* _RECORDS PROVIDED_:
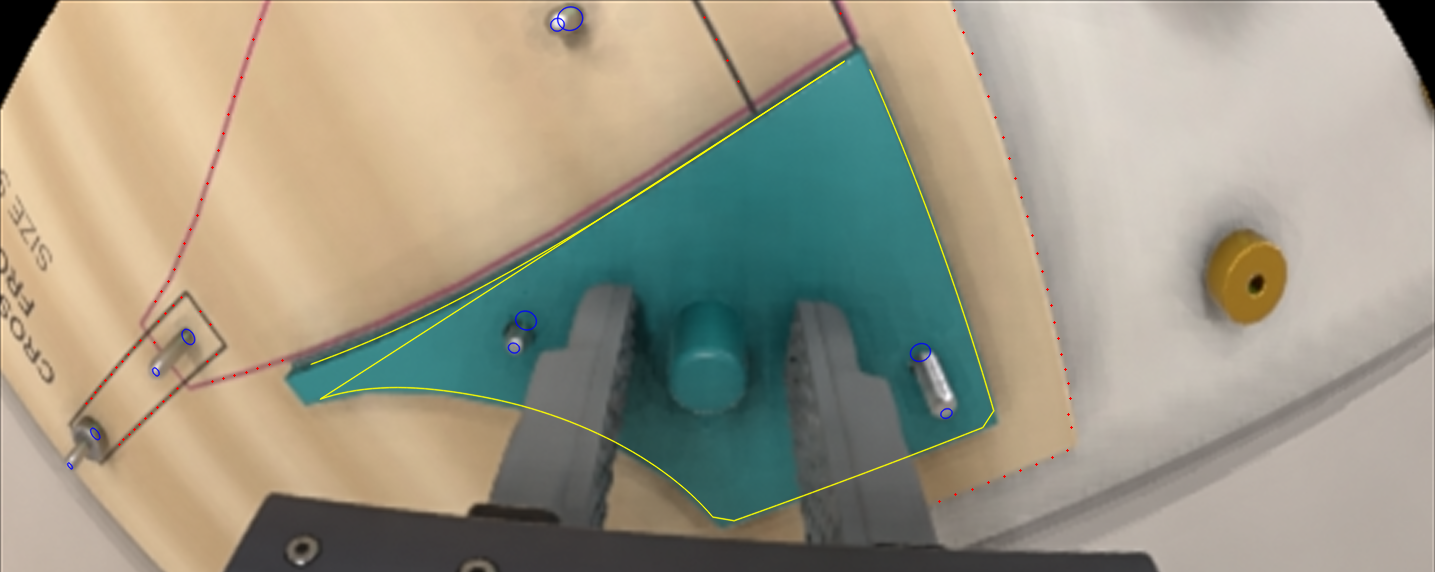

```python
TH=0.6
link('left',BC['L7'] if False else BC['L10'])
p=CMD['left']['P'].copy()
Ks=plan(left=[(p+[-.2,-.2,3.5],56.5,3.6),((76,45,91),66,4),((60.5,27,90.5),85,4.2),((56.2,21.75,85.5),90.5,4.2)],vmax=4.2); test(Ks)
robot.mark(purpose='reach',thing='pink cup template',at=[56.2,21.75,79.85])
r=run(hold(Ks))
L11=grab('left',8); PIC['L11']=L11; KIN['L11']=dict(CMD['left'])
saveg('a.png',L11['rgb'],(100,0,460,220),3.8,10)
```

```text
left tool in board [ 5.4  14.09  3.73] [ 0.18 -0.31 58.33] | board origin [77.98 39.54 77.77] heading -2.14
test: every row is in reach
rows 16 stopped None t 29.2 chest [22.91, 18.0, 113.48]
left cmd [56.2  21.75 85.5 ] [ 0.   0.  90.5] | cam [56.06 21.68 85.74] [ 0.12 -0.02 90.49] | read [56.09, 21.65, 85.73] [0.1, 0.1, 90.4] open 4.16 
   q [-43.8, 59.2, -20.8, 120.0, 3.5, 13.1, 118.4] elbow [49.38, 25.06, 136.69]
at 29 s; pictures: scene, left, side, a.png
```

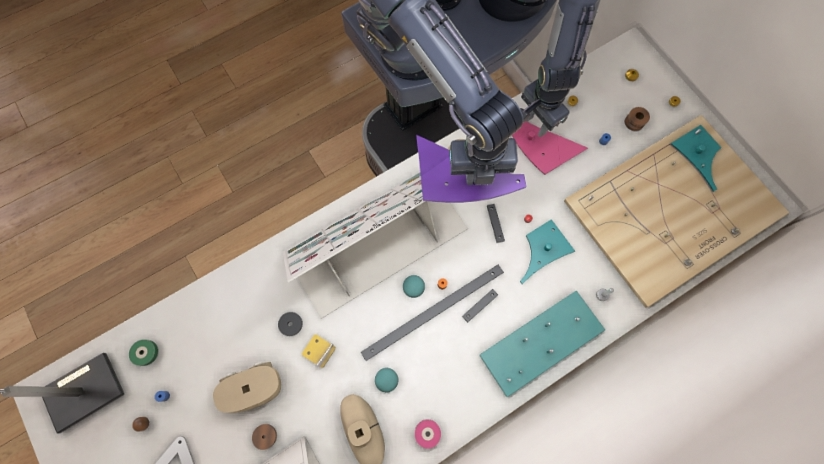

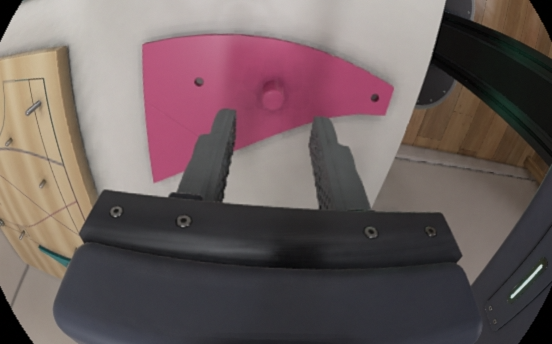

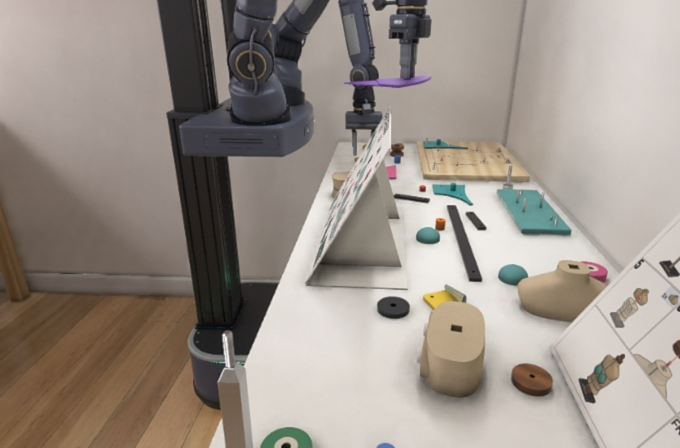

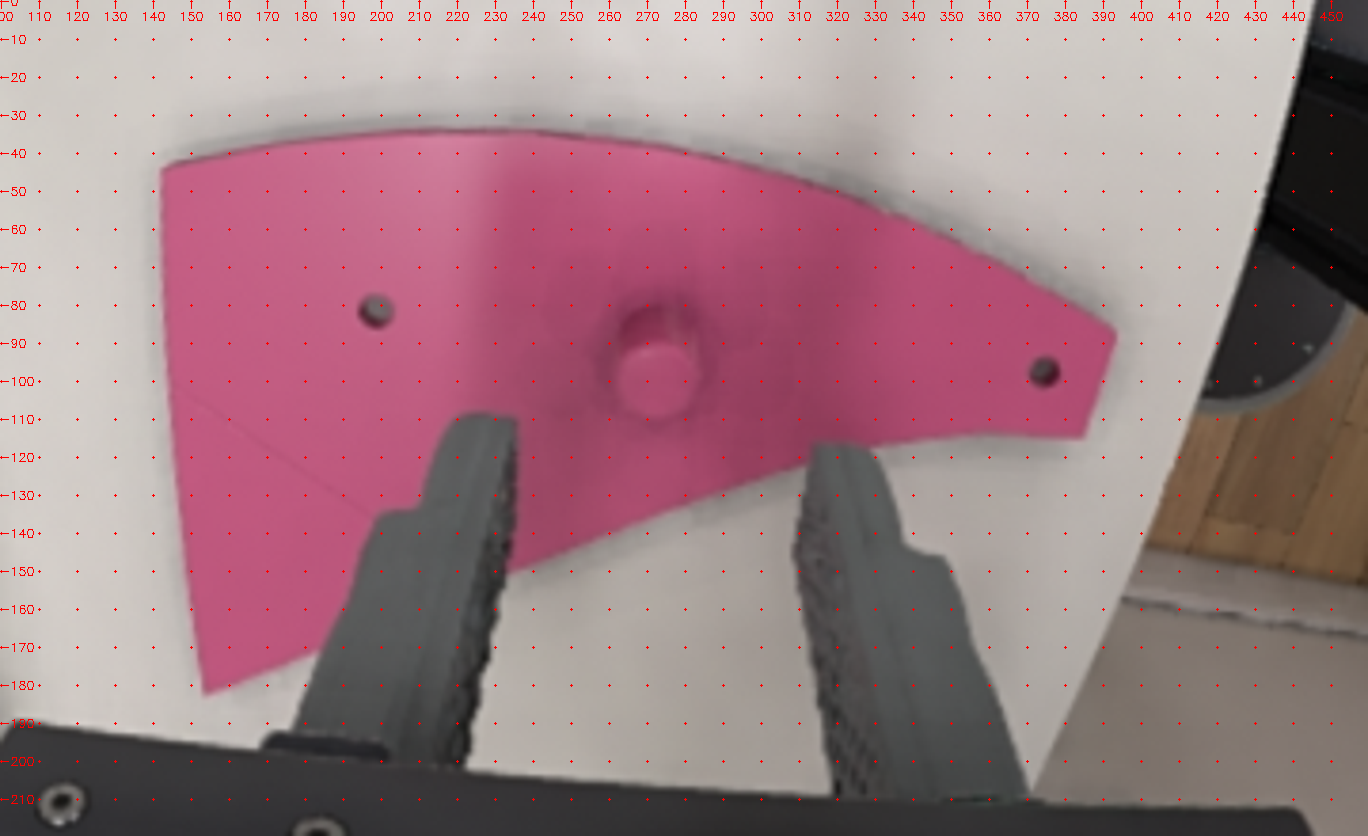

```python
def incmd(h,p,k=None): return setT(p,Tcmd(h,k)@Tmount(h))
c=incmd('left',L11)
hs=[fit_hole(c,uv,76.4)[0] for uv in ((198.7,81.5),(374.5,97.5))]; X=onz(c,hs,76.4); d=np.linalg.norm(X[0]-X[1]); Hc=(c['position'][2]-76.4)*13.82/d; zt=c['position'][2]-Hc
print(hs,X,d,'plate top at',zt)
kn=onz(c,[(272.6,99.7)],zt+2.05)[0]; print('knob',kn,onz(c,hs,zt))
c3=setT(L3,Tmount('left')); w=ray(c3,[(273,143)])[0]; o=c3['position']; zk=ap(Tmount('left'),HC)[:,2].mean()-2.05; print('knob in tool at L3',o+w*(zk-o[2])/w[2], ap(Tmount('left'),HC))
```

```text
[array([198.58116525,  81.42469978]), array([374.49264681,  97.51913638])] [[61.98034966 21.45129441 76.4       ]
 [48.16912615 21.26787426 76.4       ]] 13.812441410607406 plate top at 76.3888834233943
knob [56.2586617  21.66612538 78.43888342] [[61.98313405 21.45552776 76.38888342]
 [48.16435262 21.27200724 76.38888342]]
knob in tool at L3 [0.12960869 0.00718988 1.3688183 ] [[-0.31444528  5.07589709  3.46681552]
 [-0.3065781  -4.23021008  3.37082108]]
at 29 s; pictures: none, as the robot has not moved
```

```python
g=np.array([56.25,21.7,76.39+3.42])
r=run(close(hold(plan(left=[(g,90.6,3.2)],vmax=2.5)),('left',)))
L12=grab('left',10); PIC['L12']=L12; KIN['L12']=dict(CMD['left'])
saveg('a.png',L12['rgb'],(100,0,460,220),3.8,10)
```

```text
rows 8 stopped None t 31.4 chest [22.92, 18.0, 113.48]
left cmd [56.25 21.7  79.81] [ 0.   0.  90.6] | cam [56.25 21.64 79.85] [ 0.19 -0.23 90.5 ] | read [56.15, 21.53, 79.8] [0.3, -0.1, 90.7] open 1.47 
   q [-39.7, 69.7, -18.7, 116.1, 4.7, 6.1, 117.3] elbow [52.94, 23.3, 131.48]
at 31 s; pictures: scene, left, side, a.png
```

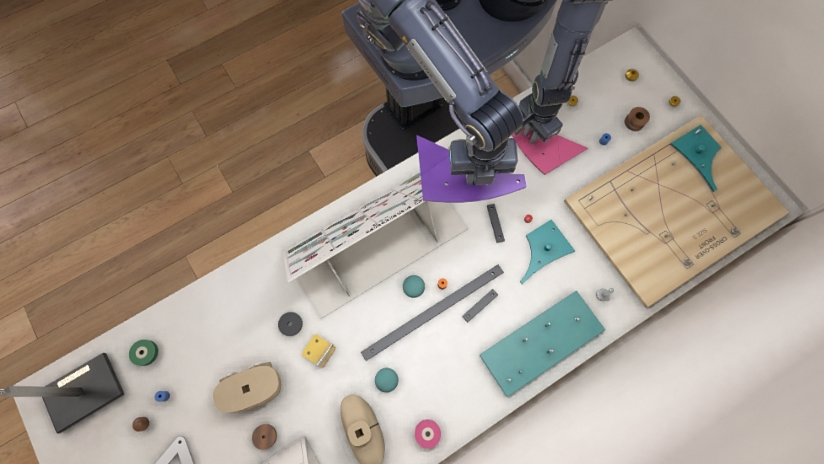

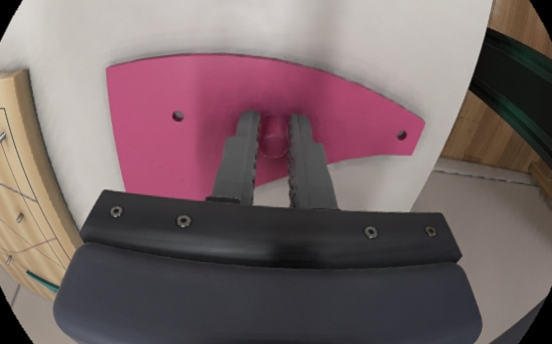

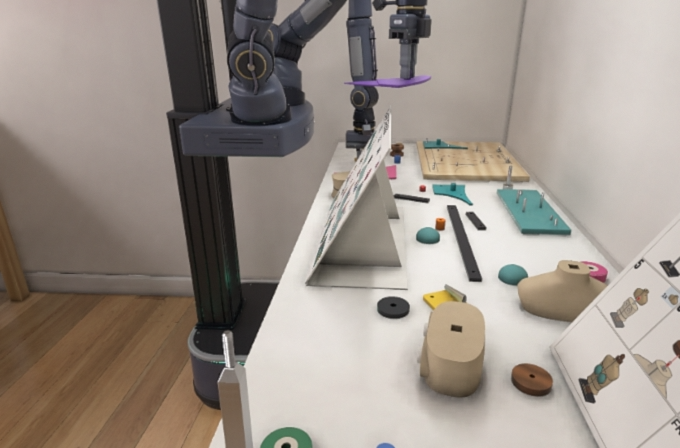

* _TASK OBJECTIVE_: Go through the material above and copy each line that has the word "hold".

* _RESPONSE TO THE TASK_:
r=run(hold(Ks))
r=run(close(hold(plan(left=[(g,90.6,3.2)],vmax=2.5)),('left',)))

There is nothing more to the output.